Должна ли она отказаться даже от своего «я есмь» — от того, что, казалось ей, ничто, даже Смерть, не может у нее отнять? Но разве возможно, чтобы она единственно силой своей воли совершила такое? Как забыть, что она — это «она»? Эта задача казалась ей одинаково неожиданной и мучительно-непосильной. Если существует бог, значит, должна существовать и она.
Ибо наука может доказать многое — или многое рано или поздно опровергнуть, — но есть нечто, чего наука ни доказать, ни опровергнуть не в силах, и никто этого от нее и не ждет, ибо каждый знает это и так — каждый знает: «я есмь». И поэтому все чужие «я есмь» он готов принять без доказательств по аналогии со своим собственным. Но никому не дано чувствовать их всем нутром своим, как чувствуешь самого себя. Это ощущение самого себя единственно, неповторимо, ибо оно существует независимо от логики и чувств, оно непосредственный объект самосознания, и исключение являют собой только люди, которые, подобно Мици, «соощущают бога», то есть соощущают богово «я есмь». Ведь сказать, что Мици «верила» в бога, значило бы чего-то не досказать. Она ощущала огромное богово «Я ЕСМЬ» совершенно так же, до полного своего сосуществования в нем, как свое собственное маленькое «я есмь», являющееся его отражением. Скорее, можно сказать, что она «верила» в существование окружающих ее людей — матери, Франца, Отто, Наташи! Но о существовании бога Мици «знала» — знала нутром, как и то, что она сама существует.
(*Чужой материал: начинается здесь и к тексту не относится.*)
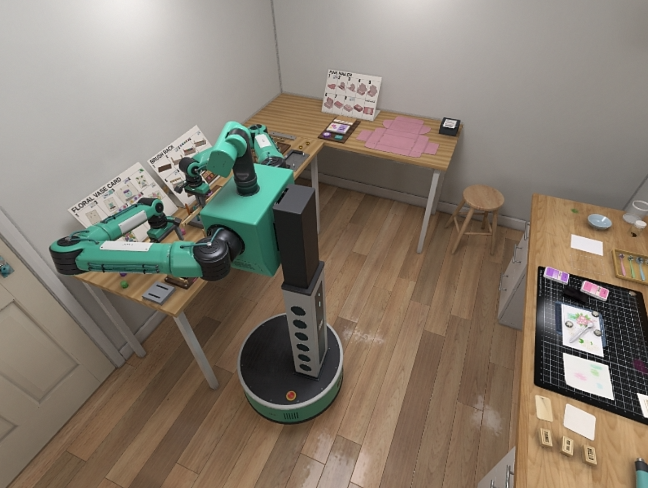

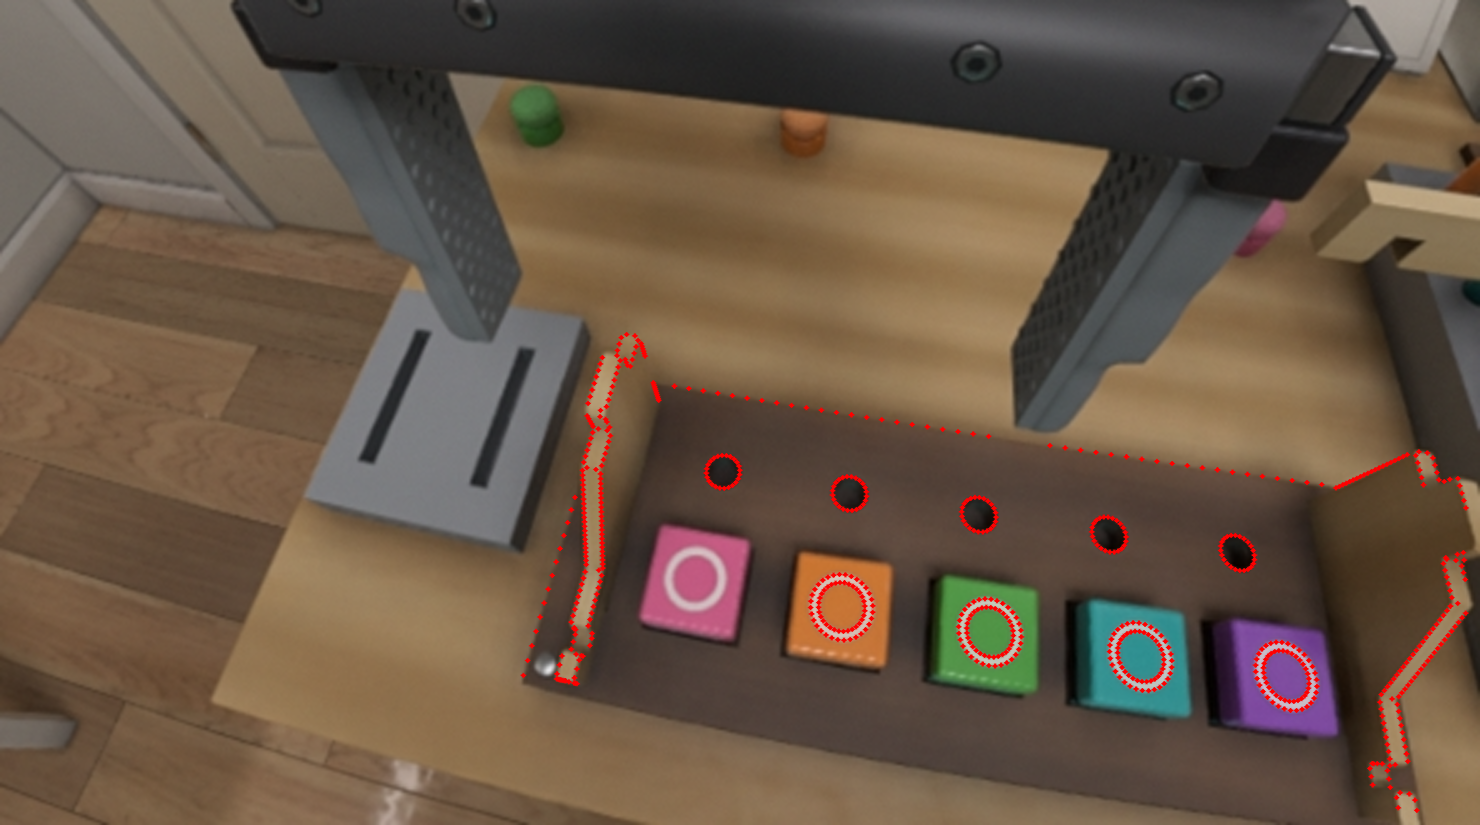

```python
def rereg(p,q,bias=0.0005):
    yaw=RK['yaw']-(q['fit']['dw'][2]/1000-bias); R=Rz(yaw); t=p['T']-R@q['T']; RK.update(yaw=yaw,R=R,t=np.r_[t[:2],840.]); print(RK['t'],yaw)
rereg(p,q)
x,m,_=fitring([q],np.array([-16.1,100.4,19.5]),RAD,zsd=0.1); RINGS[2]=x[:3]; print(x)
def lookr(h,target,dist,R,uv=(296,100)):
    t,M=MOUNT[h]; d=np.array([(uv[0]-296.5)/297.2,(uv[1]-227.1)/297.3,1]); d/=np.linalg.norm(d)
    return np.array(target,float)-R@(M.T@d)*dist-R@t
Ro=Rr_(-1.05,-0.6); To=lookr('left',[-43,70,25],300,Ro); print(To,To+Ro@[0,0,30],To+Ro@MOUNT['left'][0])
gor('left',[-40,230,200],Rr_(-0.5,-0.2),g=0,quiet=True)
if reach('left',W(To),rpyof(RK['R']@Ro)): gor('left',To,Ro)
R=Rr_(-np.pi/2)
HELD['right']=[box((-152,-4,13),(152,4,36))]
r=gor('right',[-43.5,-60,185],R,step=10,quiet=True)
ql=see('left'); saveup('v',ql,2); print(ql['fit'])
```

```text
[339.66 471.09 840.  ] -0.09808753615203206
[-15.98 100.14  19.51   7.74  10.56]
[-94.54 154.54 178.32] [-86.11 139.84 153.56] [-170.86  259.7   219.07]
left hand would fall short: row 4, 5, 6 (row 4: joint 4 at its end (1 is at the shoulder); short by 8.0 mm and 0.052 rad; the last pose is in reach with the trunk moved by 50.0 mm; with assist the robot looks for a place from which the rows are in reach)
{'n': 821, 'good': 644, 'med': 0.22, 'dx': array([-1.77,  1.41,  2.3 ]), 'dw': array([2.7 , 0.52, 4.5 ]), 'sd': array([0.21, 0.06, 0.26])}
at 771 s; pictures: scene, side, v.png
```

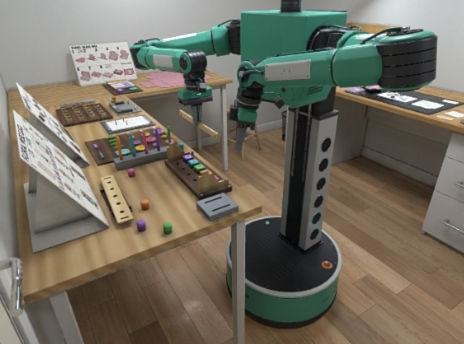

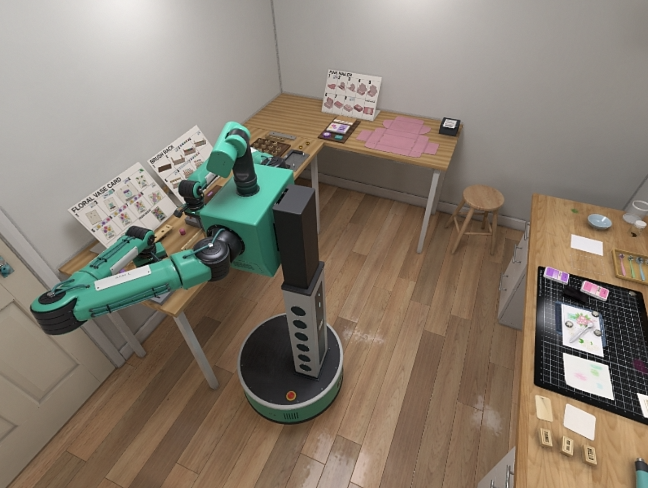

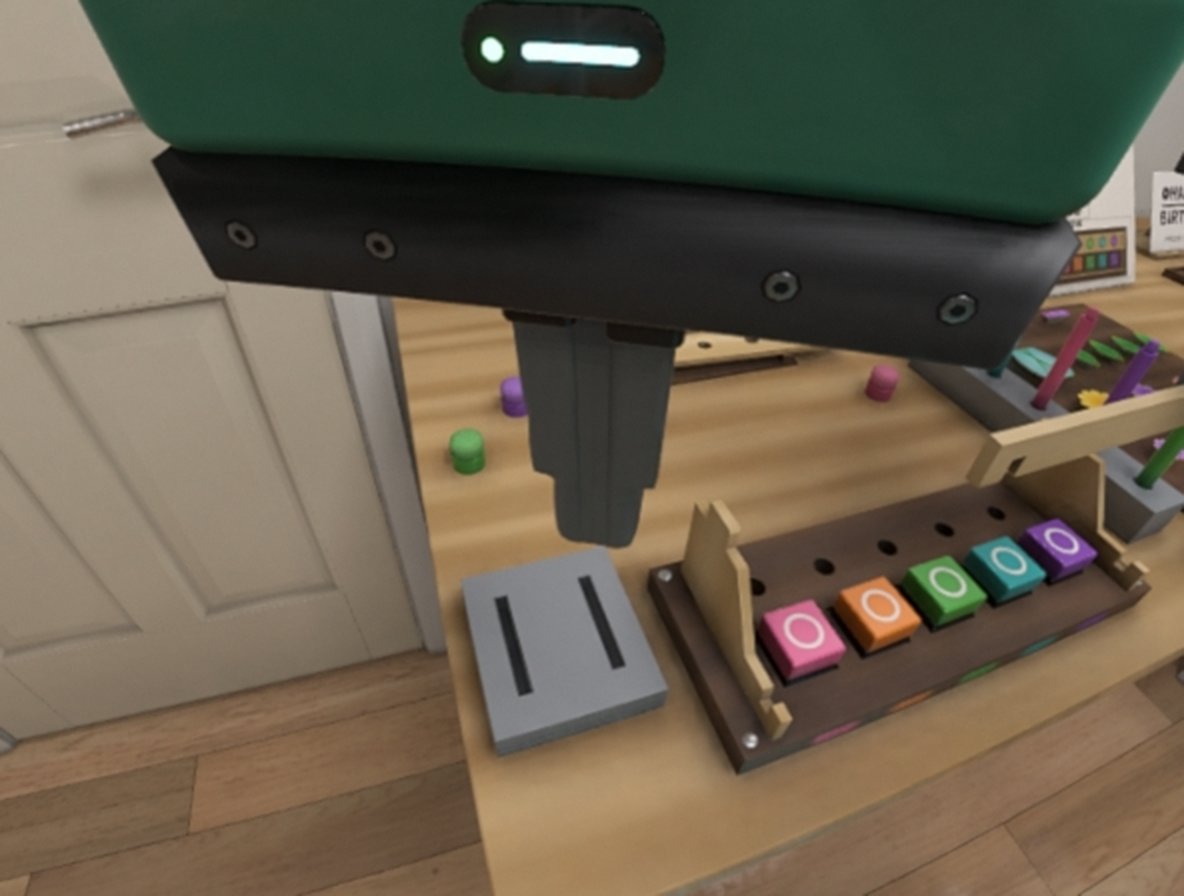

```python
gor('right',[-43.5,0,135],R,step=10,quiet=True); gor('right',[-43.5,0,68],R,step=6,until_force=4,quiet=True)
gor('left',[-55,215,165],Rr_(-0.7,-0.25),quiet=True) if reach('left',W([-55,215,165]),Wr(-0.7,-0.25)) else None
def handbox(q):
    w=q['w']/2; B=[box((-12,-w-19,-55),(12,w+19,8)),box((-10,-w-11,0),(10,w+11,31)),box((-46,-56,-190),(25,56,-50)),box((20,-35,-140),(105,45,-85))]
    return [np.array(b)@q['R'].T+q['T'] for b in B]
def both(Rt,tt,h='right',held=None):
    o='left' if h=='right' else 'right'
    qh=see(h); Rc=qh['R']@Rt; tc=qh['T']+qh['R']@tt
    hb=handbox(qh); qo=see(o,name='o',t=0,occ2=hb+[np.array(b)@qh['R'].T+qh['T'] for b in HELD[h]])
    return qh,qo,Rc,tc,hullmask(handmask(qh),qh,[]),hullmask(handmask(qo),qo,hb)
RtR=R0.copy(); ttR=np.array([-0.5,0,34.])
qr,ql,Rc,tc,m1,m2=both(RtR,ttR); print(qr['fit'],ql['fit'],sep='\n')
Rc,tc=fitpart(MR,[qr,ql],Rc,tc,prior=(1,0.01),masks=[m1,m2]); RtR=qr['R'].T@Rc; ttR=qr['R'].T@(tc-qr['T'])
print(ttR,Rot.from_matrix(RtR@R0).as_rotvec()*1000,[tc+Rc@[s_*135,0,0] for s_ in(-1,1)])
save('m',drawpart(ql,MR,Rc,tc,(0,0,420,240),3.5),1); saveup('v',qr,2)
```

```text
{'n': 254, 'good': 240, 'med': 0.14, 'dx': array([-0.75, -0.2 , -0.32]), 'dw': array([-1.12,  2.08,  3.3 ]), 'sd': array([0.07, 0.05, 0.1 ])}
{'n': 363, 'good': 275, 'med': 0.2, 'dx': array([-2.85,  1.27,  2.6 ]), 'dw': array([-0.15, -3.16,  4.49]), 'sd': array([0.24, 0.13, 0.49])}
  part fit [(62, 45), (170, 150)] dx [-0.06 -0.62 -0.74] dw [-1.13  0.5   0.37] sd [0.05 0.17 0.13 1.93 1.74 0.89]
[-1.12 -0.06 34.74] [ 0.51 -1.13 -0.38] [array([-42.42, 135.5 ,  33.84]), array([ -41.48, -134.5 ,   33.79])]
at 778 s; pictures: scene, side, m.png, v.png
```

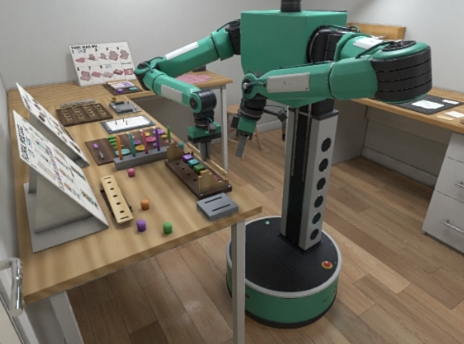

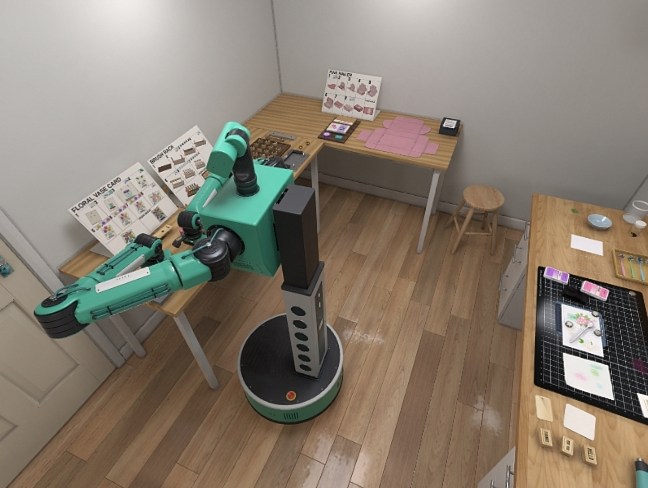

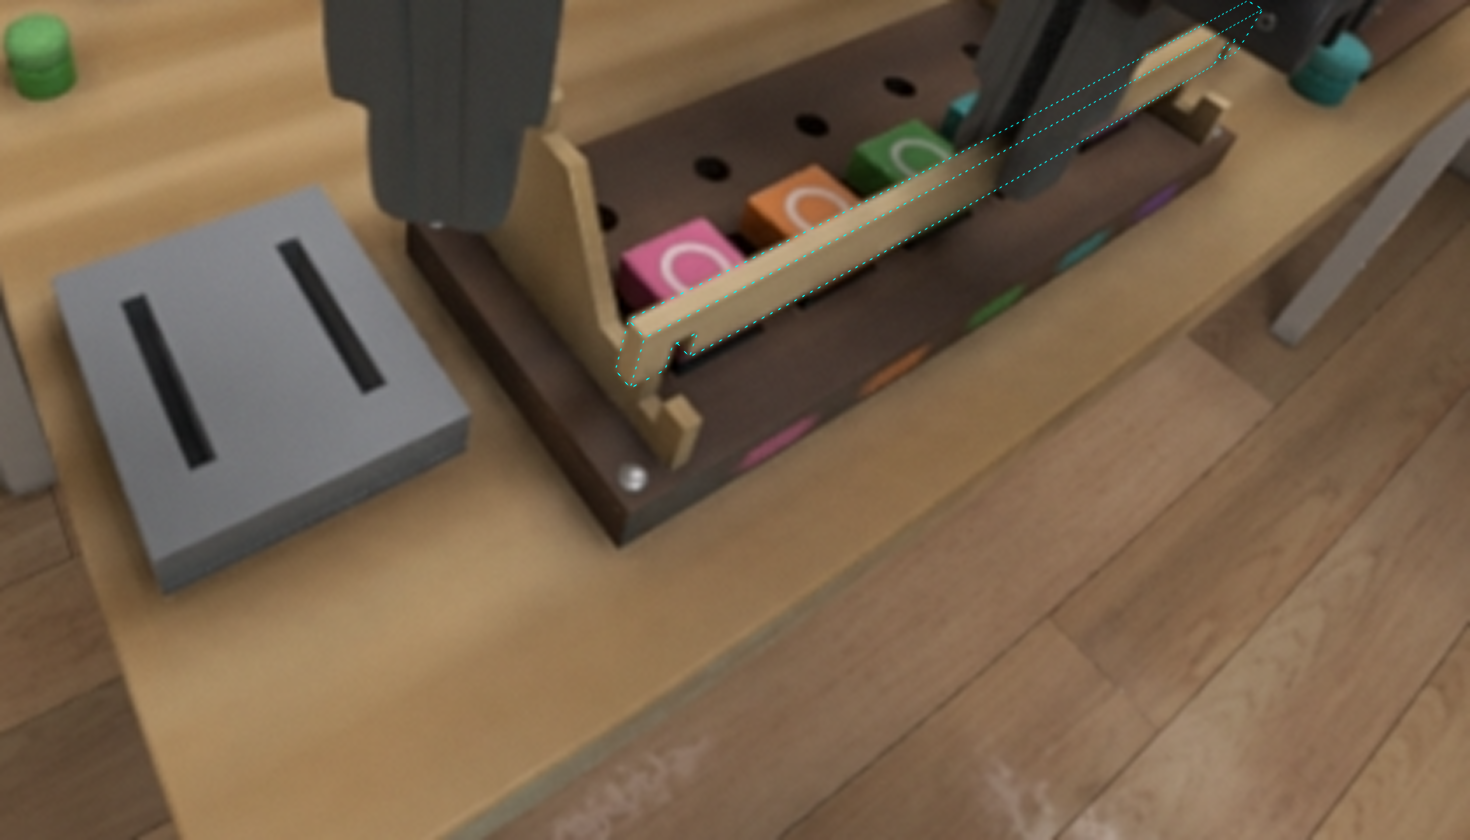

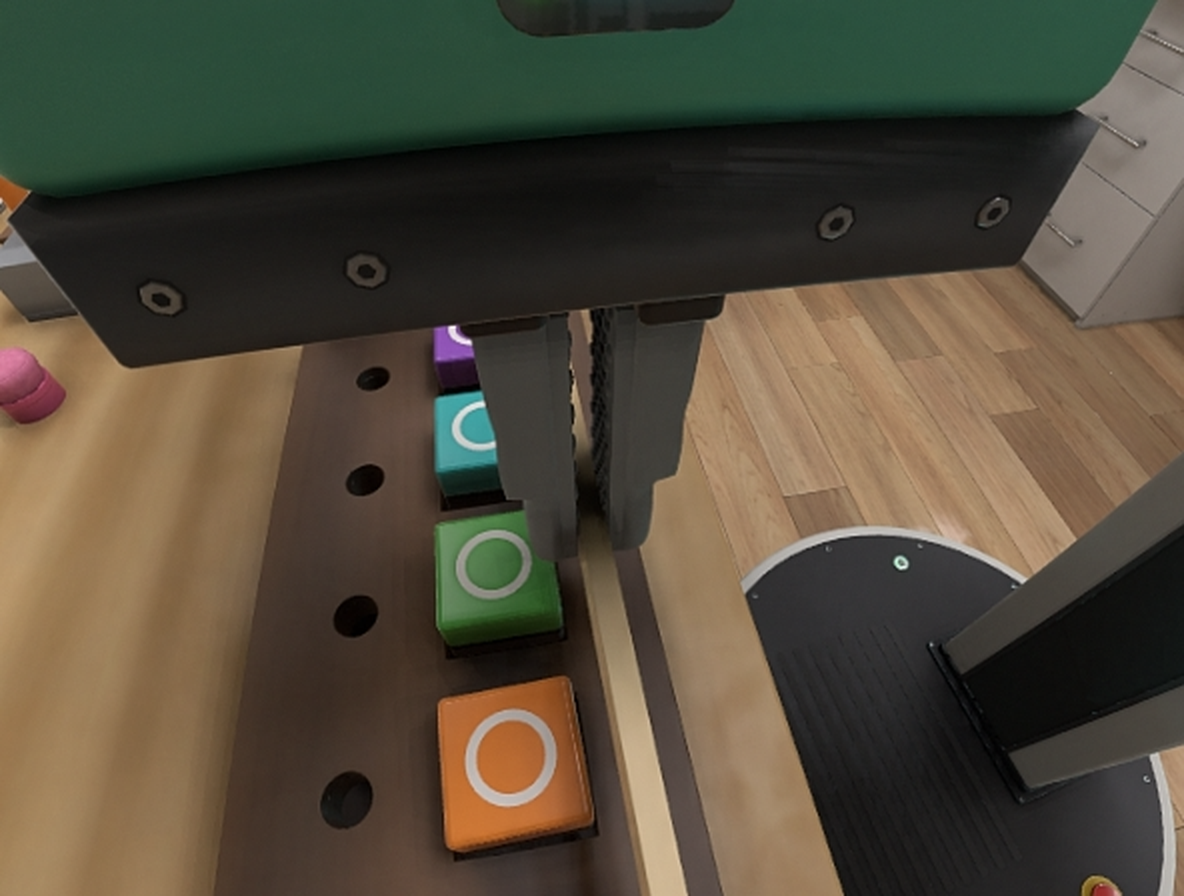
Оказавшись в тисках дилеммы, поставленной перед ней Фомой, Мици впервые поняла, что «быть с богом» не есть непреложно достигнутое состояние, что, скорее, это похоже на долгий-долгий путь… которому нет конца.
Это открылось ей, как видение. Подобно тому как за поворотом горной дороги возникают вдруг внизу, в долине огни оставленного нами ночлега, так увидела она где-то далеко позади тот, первый день, принесший ей такое легкое, чистое ощущение счастья, и поняла, что для нее уже не может быть к нему возврата. И еще ей открылось, что она и не стремится к этому! Потому что та, что ищет господа (думала Мици), должна идти вперед: бог, которого она потеряла из виду, он всегда там, впереди.
Волнение, вызванное представшим пред ней видением, должно быть, отразилось на ее лице, и Отто, наблюдая за ней и смутно догадываясь о том, что она испытывает, почувствовал, не смея самому себе в этом признаться, странный душевный подъем. Неужели… вопреки всему… принятое ими решение было и вправду самым правильным?